Ninety percent of this game is mental, and the other half is physical. – Yogi Berra
Training for my first marathon four years ago, I ran 16 miles along the back roads from Honor, Michigan to Beulah and Benzonia, then back. It was a pretty route, but by mile 13 I was sick and tired of running it. Not physically exhausted, but mentally.
Three miles still to go, the little voice in my head said. That’s practically forever.
There was no shortcut back to my car, so I had to stick it out. It helped that I’d strategically parked at an ice cream shop. But I was pretty discouraged. In two months I have to run this and ten more, the voice said. Given this run, how am I gonna do that?
The answer was to do more long runs to get the mind used to that distance. And after making some basic adjustments, such as conceptually breaking up long runs into manageable segments, I had no more trouble with self-doubts.
With that level of mental discipline I got through my first marathon, first 50K ultra in 2012, and first 50-miler in 2013, so I figured I would be okay for the 100K in 2014. Instead, I hit several mental challenges that I was unable to overcome:
Distance stretching. Four miles (the distances between aid stations at Woodstock) are short hops on the road, but on singletrack that same distance seems doubled. Distances also stretch out in the dark, so trail running at night called for a full tank of patience. Instead, it was one of the first things I ran short on.
The worst was the section leading to the second aid station. During my second loop it seemed like I would never get there. When I finally did, all I could think about was having to do it twice more.

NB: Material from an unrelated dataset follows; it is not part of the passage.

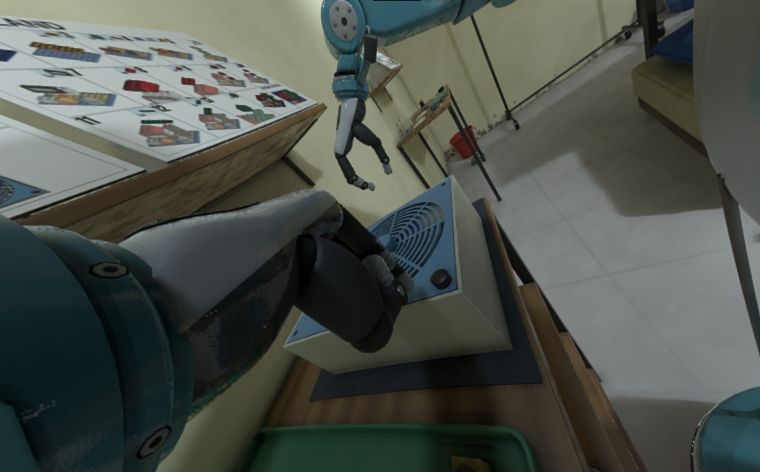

My attitude had soured, and I was no longer having fun – a bad sign on an ultra run.
Pain management. Sore feet and chafing got worse as the night wore on. By the third loop the Body Glide wasn’t working and I was constantly adjusting my shorts, without much relief. More pain came from tripping on roots and rocks, and from branches in the trail that stung my ankles. I dealt with this increasing discomfort by getting more and more frustrated.
Bonking. When inadequate hydration and electrolyte management caught up with me, I didn’t have the focus to work through the nausea and correct the imbalances, and allow myself to recover. Despite having plenty of time to rest and still finish the race, I dropped out at the 56K mark, done in by a combination of things, but above all, insufficient mental discipline.
Over the subsequent year I fixed the bonking problem, but as Woodstock 2015 approached I still worried that I needed a way to handle the mental challenge of those loops in the dark. Help came from an unexpected and last-minute source.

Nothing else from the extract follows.